What’s your thesis about?

·        About the multidisciplinary work involved in the early detection of cognitive impairment. I’m so pleased to have taken the decision to do a doctorate, I really am. It gives you the chance to examine scientific knowledge in detail and develop your critical thinking.

“The end-of-degree project is very useful, but a doctorate gives you much more in-depth research training”

·        Pharmacy, Nutrition and now a doctorate, all at CEU.

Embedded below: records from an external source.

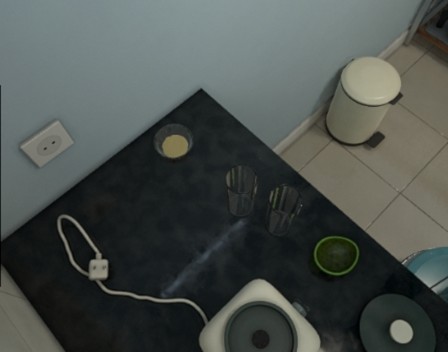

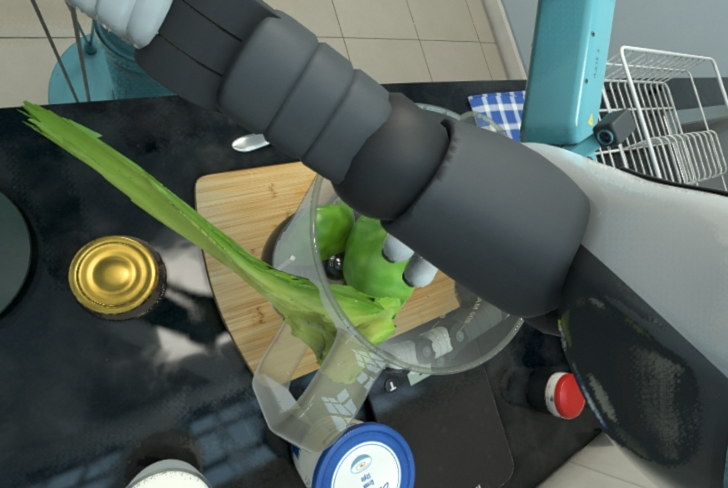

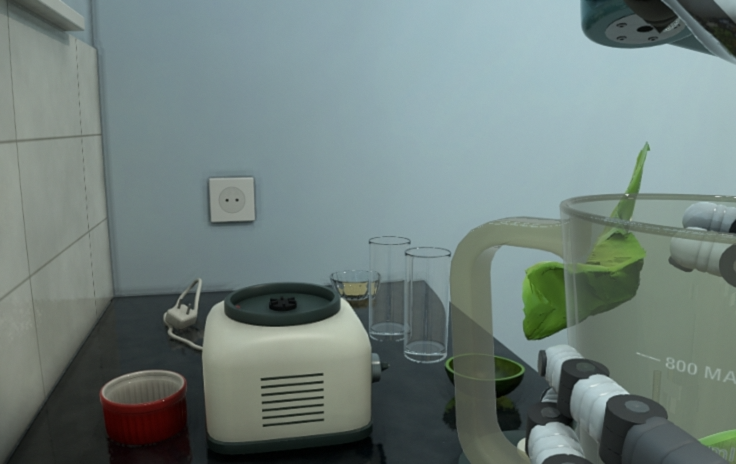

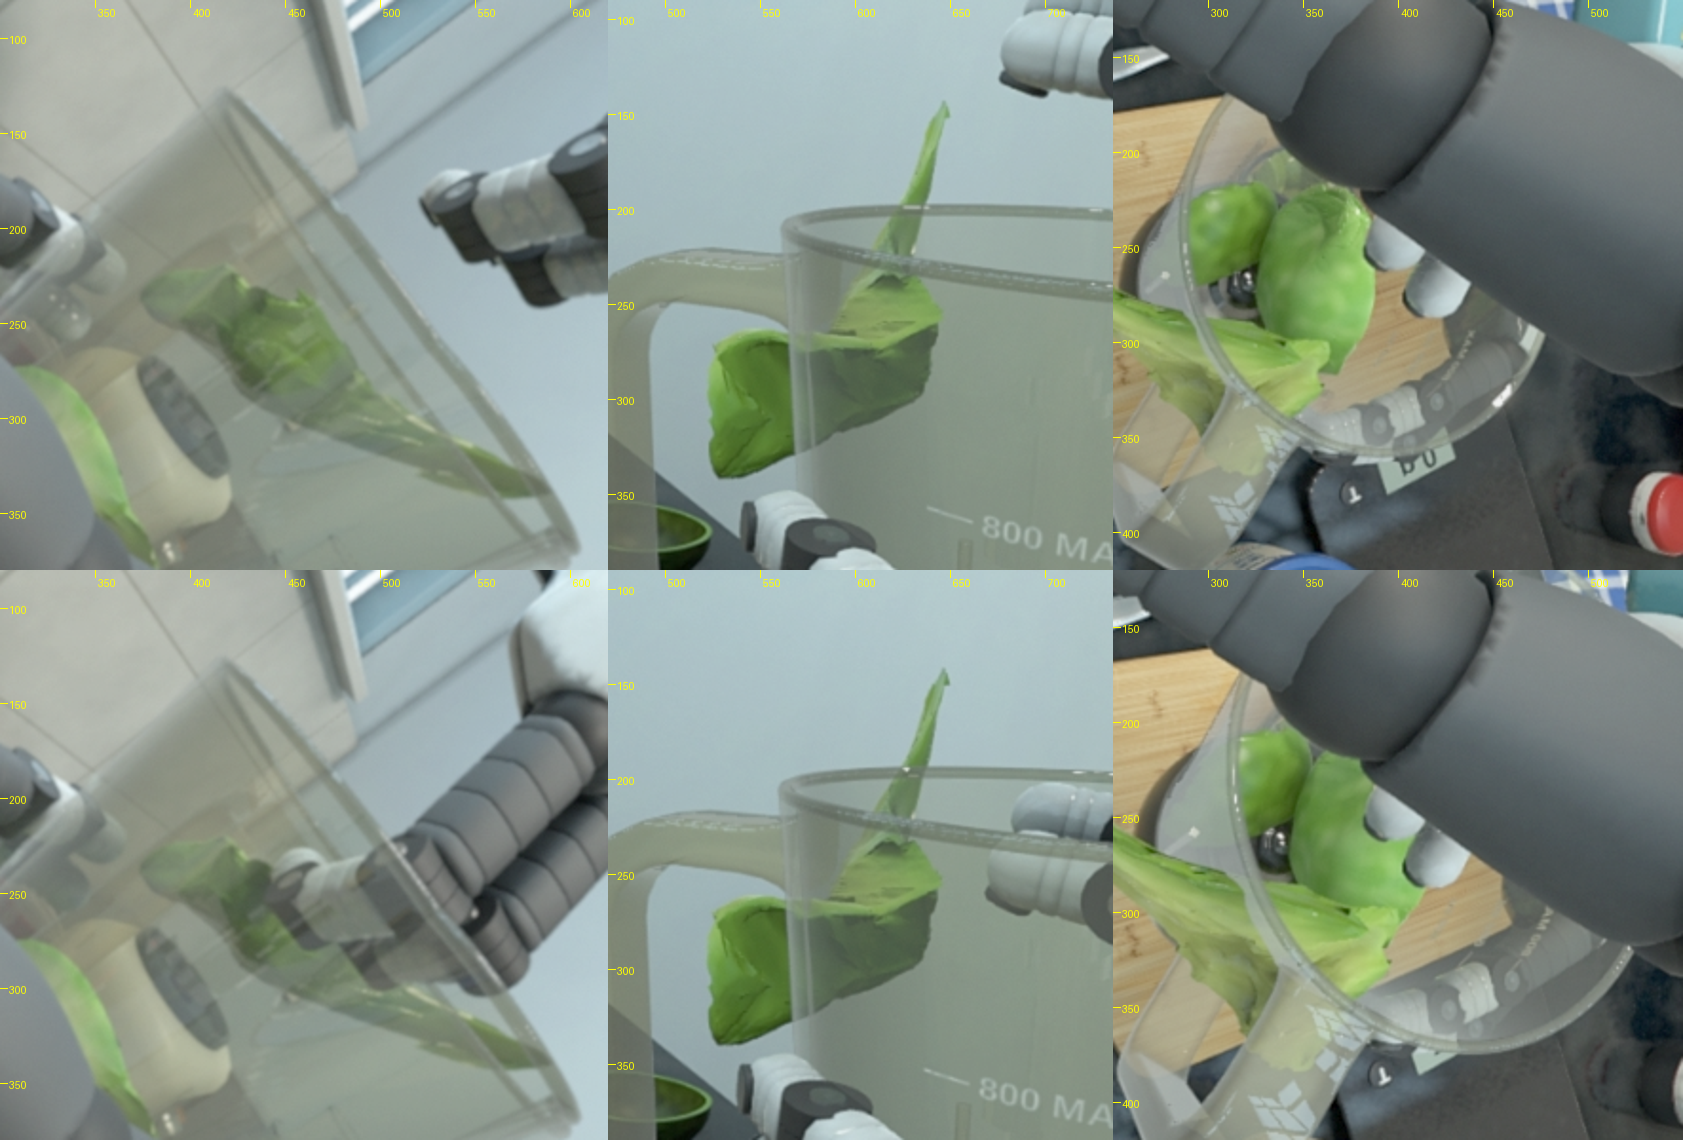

·        Yes, I’m very satisfied with the education the University provides. I was young when I started my degree and I wasn’t very enthusiastic about studying. But the relationship I was able to establish with the lecturers and the education I received led to a gradual change in that attitude, and I started to become interested in knowledge. That’s the key. The University turned me onto learning. I’ve also had some great lecturers, such as Alicia LópezLucrecia MorenoPedro AlemánVicente RodillaRafael Martín Algarra – people who change the way you think. Then there was Parasitology with Maruxi Dea – a fantastic lecturer! These are the lecturers we had and who helped us to improve and keep on improving.

“I’d study here again!”

·        Thinking about the future, what would you like to do?

·        My future is in the community pharmacy sector. If possible, I’d like to combine that with research. I’m not thinking about teaching. I really like research, but even more I like being in a community pharmacy, providing a service to patients and being able to give them the benefit of the knowledge we have.

Thank you very much, Hernán, and good luck in the future!